Theatre

“A Picasso” at the San Jose Rep

Back in February 2009 I got to watch Jeffrey Hatcher’s play “A Picasso” directed by Jonathan Moscone in the San Jose Repertory Theatre. <– Digital window verification 001 –>

A Picasso
While I have lived here in San Jose, CA, for quite a while, I must admit that I have not been to the San Jose Rep before. It is a beautiful theater in the center of San Jose and the evening turned out to be very moving and thought-provoking.

Hatcher’s play is set in Paris in October 1941 during the Nazi occupation in World War II. Two character plays are always a bit challenging, but this one turned out to be great. James Carpenter plays Pablo Picasso, already an acclaimed painter at the time. When the curtain opens, the audience gets a direct view into a storage room in which lots of paintings apparently are stored away in shelves. Picasso seems to be confused and agitated obviously unsure about the situation he is in. His character is set against Miss Fisher, down to the German accent beautifully played by Carrie Paff.

Not giving away any of the plot, I really enjoyed the Hegel-like dialectic structure of the play as I had learned it back in school. There are three rounds off thesis, and anti-thesis and synthesis, always leaving the audience and surprise about the sudden turn. In the end, after all three turns, Miss Fisher’s character has evolved from the mean German Nazi officer into a true human being, with which everybody can identify.
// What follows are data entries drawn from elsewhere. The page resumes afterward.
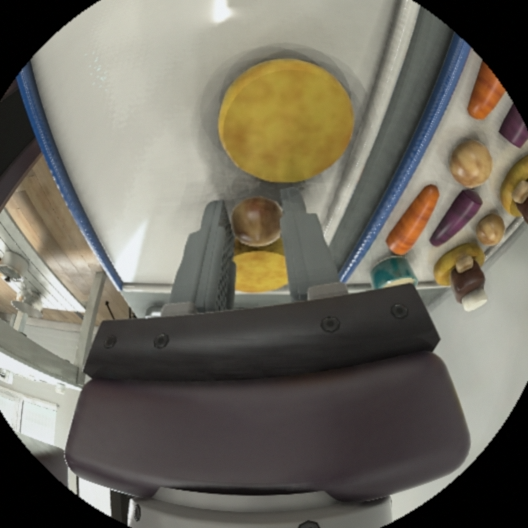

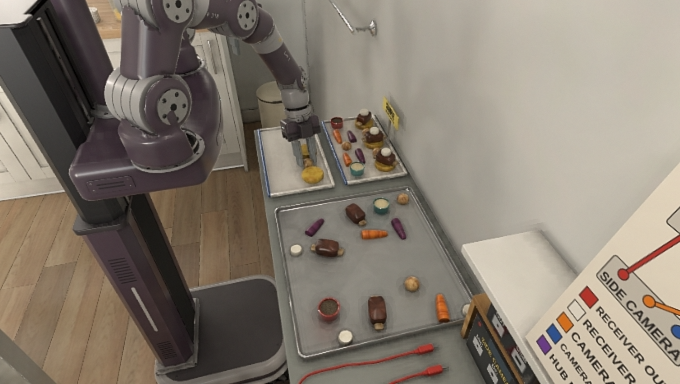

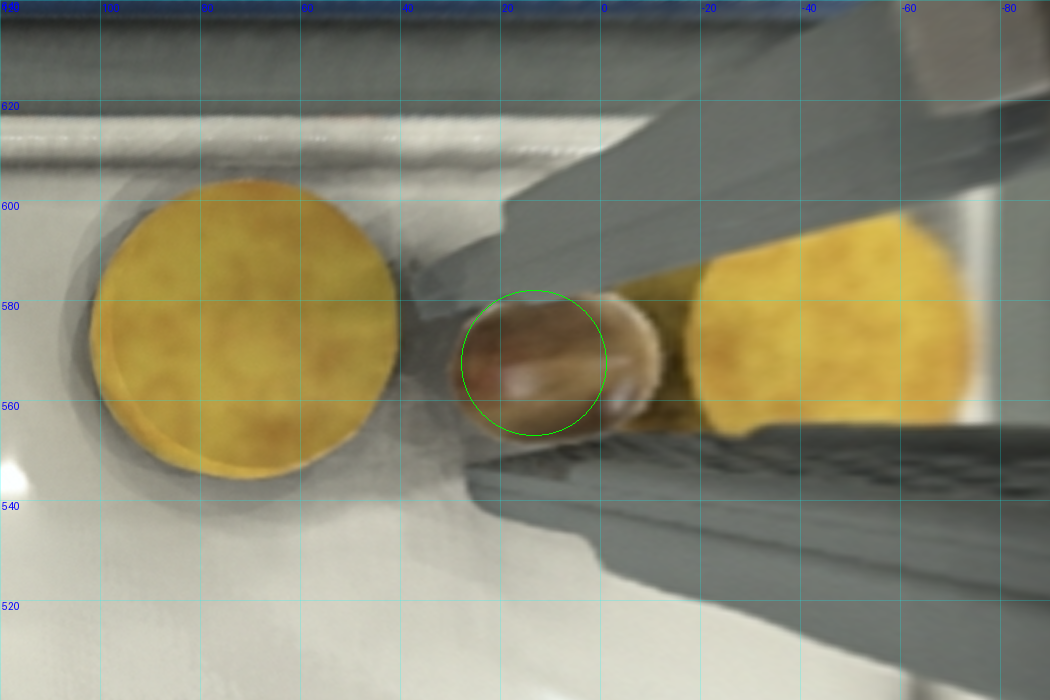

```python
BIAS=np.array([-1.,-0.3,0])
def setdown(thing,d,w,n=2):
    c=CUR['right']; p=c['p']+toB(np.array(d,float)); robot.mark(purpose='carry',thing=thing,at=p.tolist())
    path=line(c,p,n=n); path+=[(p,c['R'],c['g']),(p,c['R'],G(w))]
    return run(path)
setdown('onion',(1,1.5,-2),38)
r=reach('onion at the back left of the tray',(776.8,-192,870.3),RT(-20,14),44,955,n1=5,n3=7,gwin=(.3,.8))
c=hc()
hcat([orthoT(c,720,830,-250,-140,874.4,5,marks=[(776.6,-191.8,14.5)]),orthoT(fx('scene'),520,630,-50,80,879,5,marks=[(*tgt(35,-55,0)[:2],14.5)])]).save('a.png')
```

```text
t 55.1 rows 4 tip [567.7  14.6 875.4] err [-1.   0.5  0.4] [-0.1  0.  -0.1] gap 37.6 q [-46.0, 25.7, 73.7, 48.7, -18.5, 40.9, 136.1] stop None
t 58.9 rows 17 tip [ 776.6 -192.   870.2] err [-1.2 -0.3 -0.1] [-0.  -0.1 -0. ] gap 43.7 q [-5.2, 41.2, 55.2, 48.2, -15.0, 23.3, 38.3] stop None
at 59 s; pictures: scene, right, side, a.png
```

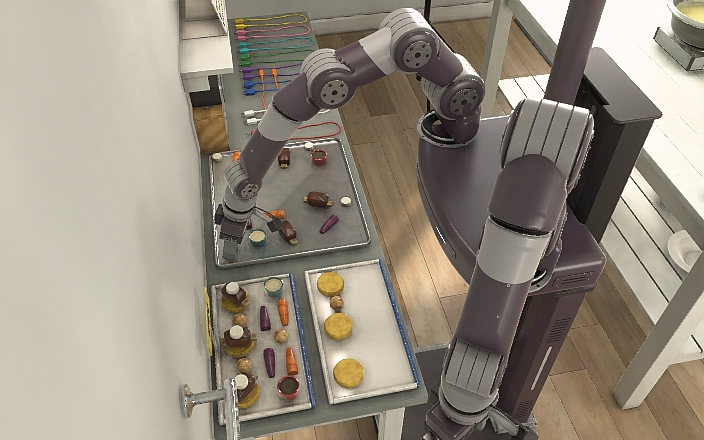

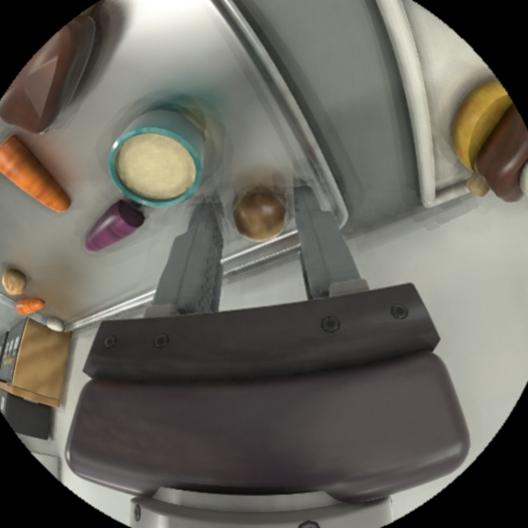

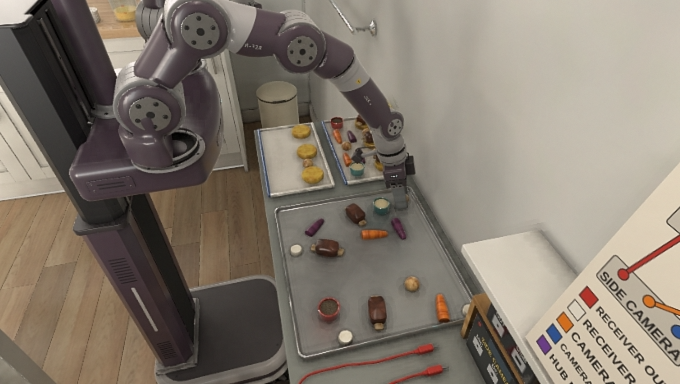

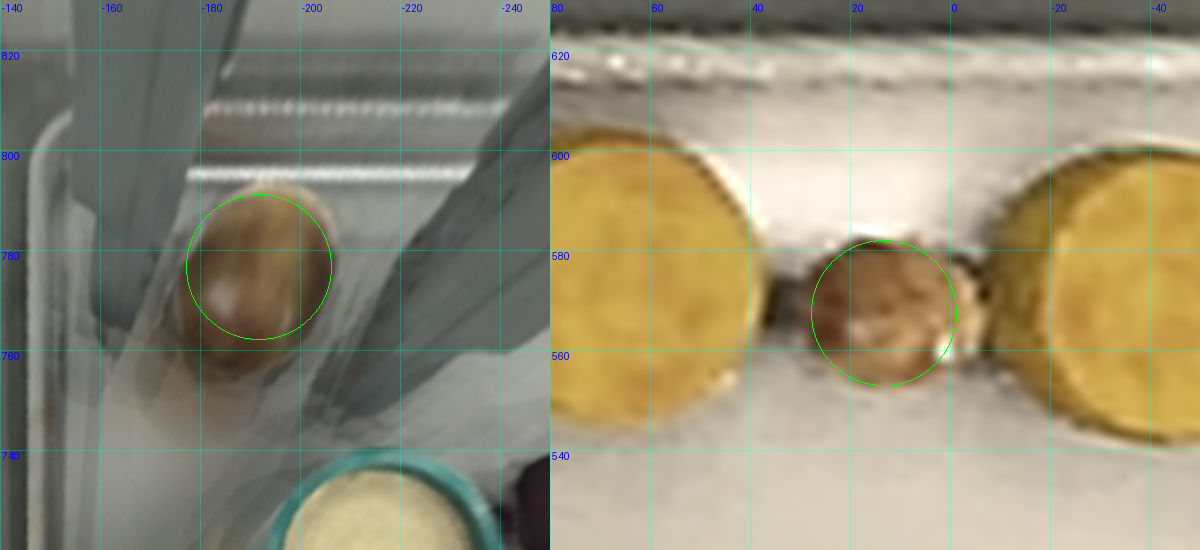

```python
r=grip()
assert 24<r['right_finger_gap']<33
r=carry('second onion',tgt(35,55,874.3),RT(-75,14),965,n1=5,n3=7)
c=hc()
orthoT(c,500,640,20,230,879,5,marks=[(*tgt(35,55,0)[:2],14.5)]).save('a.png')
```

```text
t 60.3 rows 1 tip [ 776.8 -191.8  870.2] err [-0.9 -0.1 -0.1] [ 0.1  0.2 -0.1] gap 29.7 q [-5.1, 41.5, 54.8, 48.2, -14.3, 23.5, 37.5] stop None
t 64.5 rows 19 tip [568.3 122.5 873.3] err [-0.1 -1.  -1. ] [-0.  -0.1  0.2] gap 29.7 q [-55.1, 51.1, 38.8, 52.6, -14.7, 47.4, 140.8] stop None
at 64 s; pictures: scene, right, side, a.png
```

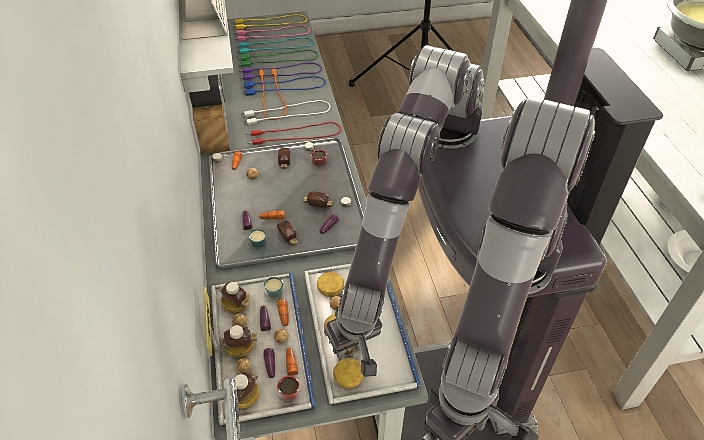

In turn, Picassos arrogance, which he exhibited at the beginning, has been replaced with the realization that he also is just a human being with emotions, faults and issues like everybody else.

I found the dynamic between the two characters quite captivating and was very impressed by both Carpenter’s and Paff’s performances. They play the transitions inherent to both characters in a very seamless way, making one almost forget that the two humans exiting the stage had been quite different, less likable characters, at the beginning of the play.

Plays of this quality make me really look forward to future plays in the San Jose Rep – like the upcoming stage world premiere of the Kite Runner based on the novel of Khaled Hosseini.